(169a) Novel Catalysts for Selective Oxidation of Lower Alkanes

Olefins are industrially important starting molecules for the production of many oxygenated compounds and nitriles, obtained respectively by the oxidation and ammoxidation reactions. However, the high cost of such feedstocks have stimulated research on catalytic oxidation processes based on C2-C4 alkanes. Among different catalysts investigated, Mo-V-Te-Nb-Ox mixed metal oxide catalysts are very promising for oxidation, ammoxidation and oxidative dehydrogenation of lower alkanes. Recently, the Mo-V-Te-Nb-Ox catalysts with orthorhombic M1 phase structure received much attention as catalysts for (amm)oxidation of propane to acrylonitrile. However, the current M1 phase catalysts suffer from low thermal stability due to Te volatility and limited selectivity to acrylonitrile.

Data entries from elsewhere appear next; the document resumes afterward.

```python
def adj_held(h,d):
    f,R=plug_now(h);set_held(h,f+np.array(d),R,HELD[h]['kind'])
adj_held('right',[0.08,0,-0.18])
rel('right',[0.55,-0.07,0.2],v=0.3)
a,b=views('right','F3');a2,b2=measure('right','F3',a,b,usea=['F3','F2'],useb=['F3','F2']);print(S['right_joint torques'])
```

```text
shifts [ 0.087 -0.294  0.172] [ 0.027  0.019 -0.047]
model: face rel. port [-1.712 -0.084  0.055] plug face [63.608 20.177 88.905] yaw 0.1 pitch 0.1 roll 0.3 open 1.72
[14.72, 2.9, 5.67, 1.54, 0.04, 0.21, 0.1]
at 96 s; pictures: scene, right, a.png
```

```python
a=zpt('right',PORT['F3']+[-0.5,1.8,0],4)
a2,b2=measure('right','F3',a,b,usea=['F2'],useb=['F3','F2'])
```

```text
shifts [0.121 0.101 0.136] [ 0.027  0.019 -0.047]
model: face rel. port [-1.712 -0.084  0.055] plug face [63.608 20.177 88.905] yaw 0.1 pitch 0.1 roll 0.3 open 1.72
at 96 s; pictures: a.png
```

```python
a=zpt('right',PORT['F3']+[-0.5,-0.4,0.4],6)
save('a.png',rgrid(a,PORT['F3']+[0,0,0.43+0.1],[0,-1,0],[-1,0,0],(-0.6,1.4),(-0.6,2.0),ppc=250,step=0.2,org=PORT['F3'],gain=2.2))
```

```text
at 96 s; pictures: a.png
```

In this study we investigated the use of Fe, Ru and Au as promoters of thermal stability and selectivity in (amm)oxidation of C2-C4 alkanes over the M1 phase catalysts. Trivalent Fe is well known as an active component of catalysts employed for partial oxidation for ethane and propane, whereas small Ru and Au nanoparticles (<10 nm) exhibit unexpectedly high catalytic activities towards many types of catalytic reactions, such as selective oxidation, steam reforming and water-gas shift reaction. Selective (amm)oxidation of lower alkanes were investigated over hydrothermally synthesized Mo-V-Nb-Te-Ox, Mo-V-Nb-Fe-Ox as well as Au- and Ru-doped Mo-V-Nb-Te-Ox M1 phase catalysts. Au ad Ru dopants were introduced to the Mo-V-Nb-Te-Ox M1 phase catalysts were by the incipient wetness impregnation. The structural characteristics of multi-component Mo-V-Nb-Te-Ox, Mo-V-Nb-Fe-Ox, Ru- and Au-doped Mo-V-Nb-Te-Ox catalysts were investigated by X-ray diffraction (XRD), scanning electron microscopy (SEM), transmission electron microscopy (TEM) and N2 adsorption at 77 K. Selective (amm)oxidation of lower alkanes were carried out in a tubular reactor at 300-4300C. The total flow rate as well as the He: C2-C4: O2: NH3 molar ratios were varied to optimize the conversion of feed, selectivity and yield of the desired products. The experimental results showed that the Mo-V-Nb-Fe-Ox catalysts was least active as compared to all other catalysts tested, which may be due to the presence of a different phase other than the M1 phase. The best results were obtained over Au-doped Mo-V-Nb-Te-Ox catalysts in terms of alkane conversion, selectivity and yield of desired products. The enhanced catalytic activity of the Au-doped Mo-V-Nb-Te-Ox M1 phase catalysts may be attributed to the presence of the supported Au nanoparticles.